(Editor’s Note: This guest editorial was written by Dustin Siggins.)
There may be no part of America that is hated more than social media. The Left says Facebook, Twitter, and the rest permit too much content, while the right points to bans and content restrictions as discrimination. Parents say it’s hurting their kids, and almost all of us agree that it’s bad for our mental health and public discourse.
It’s therefore a great pleasure to introduce you to 15-year-old Adalia Rose Williams, a girl who set the Internet ablaze with her zest for life despite a disorder that killed her last week. Via Insider:
The Texas teenager had over 12 million Facebook followers and 2.9 million subscribers on YouTube, where she posted health updates, makeup videos, comedy skits, and videos featuring her family members.
…
Williams was diagnosed with Hutchinson-Gilford progeria syndrome when she was about 3 months old, her mother, Natalia Pallante, told The New Zealand Herald in 2018.
The condition, also known as progeria, has no known cure and causes children to age much faster than normal, with symptoms including hair loss and slow growth, according to Mayo Clinic.
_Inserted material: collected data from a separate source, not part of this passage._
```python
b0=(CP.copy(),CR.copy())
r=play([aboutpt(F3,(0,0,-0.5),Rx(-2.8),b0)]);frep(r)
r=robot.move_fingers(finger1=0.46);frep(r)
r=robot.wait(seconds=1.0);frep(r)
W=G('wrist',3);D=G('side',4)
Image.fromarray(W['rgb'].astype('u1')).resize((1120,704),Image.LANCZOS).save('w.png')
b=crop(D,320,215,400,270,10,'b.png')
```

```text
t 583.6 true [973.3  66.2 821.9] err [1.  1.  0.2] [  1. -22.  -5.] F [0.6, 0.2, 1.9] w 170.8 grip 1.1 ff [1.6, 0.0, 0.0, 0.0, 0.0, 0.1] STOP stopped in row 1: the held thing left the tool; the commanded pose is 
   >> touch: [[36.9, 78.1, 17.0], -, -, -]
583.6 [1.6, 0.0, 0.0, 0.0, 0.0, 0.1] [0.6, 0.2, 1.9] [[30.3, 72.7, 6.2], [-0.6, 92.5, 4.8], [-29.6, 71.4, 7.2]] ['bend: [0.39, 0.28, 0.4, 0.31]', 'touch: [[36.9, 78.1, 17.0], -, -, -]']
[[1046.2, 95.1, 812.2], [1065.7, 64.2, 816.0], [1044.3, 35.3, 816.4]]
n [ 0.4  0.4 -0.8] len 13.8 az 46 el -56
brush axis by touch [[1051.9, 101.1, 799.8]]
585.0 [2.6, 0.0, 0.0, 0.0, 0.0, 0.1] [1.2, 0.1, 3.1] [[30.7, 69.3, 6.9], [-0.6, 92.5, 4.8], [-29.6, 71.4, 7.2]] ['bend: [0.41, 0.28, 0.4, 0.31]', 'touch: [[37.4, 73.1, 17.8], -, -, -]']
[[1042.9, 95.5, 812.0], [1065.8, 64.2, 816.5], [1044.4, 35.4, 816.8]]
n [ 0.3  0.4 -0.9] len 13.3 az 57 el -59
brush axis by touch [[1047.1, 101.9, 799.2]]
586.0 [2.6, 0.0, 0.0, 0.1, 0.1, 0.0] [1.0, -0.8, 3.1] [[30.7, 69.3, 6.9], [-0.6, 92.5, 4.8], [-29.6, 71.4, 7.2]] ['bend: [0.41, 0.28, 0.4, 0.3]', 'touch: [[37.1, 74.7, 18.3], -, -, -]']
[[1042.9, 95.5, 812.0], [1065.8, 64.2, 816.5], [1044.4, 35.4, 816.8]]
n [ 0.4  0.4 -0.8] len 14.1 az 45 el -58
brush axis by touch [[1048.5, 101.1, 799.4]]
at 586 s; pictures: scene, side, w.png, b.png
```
The average life expectancy for a child with the condition is 13 years old, according to Mayo Clinic.
I hadn’t heard of Williams until she died, but what’s clear is that she refused to be a victim. In one video with almost one million views, she experimented with eyeliner. In an Instagram post, she pretended to be Cher, and on Facebook she carried “Baby Luka” – a silicone baby – like he was her own child. Other videos include her strutting and dancing – one of her favorite things to do – and giving her grandmother a makeover.
“Adalia’s fearless journey shows the dignity and value of every human life,” Daily Wire media reporter and Eastern Orthodox priest Ben Johnson told me. “Her too-brief life deserved, and received, the kind of coverage that can encourage going through suffering to find joy in a world that so desperately needs it. The Internet is the perfect expression of the human soul: we always find exactly what we’re looking for.”
In a way, it almost seems quaint to focus on a story like Adalia’s amongst the political, economic, social, and spiritual chaos which seems to overwhelm us on a daily basis. But the world has always been dangerous and uncertain – social media has just given a small number of people license to dehumanize and destroy from behind the security of fake names and computer screens. Instead of focusing on the many good people in our lives, we can easily become convinced to focus on the very few awful ones.
In a 2018 interview, her mother said Adalia weighed just 15 pounds a few weeks shy of her 12th birthday. She sure punched above her weight.